Поток влажной вони, ударивший мне в лицо, чуть не заставил меня выронить дверь. Пахло так, словно Фритци варил зомби. Хотя, может, это была брокколи, не знаю. От этих запахов мне одинаково хочется блевать. Отпихнув засаленные жалюзи, я протиснулся внутрь – и меня приветствовал низкий звериный рык. Я застыл на месте. Из темноты коридора на меня надвигался средних размеров медведь. Из его глотки вырывалось басовитое предупредительное ворчание. Впрочем, эти звуки мог издавать и его желудок. Что лучше: быть съеденным зомби или медведем? Оба варианта не слишком привлекательны, это все равно что выбирать смерть от пули или от ножа. И то, и другое – дерьмо.

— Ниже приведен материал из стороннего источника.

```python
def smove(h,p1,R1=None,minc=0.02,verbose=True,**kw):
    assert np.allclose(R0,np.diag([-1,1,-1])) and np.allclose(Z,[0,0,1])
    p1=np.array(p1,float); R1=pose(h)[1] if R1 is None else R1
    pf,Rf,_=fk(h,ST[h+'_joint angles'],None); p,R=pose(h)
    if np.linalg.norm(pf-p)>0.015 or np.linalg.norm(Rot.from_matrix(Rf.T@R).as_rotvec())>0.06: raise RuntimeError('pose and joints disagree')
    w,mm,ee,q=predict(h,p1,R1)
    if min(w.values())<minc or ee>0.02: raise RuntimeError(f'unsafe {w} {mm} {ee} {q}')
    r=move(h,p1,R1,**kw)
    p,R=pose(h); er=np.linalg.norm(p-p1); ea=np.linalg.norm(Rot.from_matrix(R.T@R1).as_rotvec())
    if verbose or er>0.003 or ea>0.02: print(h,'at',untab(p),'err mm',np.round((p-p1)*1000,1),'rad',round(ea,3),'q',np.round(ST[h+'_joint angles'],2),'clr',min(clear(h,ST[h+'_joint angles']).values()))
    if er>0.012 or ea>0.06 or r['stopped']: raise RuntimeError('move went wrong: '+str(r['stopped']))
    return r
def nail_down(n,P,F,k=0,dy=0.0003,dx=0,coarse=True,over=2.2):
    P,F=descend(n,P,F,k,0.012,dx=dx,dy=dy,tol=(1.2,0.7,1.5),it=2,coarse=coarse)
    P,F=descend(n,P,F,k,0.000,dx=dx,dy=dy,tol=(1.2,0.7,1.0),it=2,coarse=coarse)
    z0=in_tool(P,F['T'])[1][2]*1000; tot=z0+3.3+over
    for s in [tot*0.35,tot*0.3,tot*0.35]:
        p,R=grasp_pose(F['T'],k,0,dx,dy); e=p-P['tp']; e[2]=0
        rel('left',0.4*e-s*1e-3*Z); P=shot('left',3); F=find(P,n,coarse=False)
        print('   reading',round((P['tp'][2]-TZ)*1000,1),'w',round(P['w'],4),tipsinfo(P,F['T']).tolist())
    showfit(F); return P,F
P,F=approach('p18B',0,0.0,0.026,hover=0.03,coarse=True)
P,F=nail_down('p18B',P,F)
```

Я наполовину просунулся внутрь, и сейчас опасался, что, если потянусь за винтовкой, это спровоцирует зверя и он атакует. Я медленно опустил руку к поясу. Мне хватило ума прихватить с собой девятимиллиметровый пистолет, но везением это назвать было сложно. На то, чтобы завалить медведя, пришлось бы потратить три или четыре пули такого калибра, причем стрелять не промахиваясь. А у меня был в запасе один, максимум два выстрела, прежде чем эта тварь вцепится в меня. Что ж, по крайней мере я определил источник вони: медведь, должно быть, сожрал Фритци. Следующий вопрос, однако, внушал легкую тревогу. Что тут вообще делал медведь?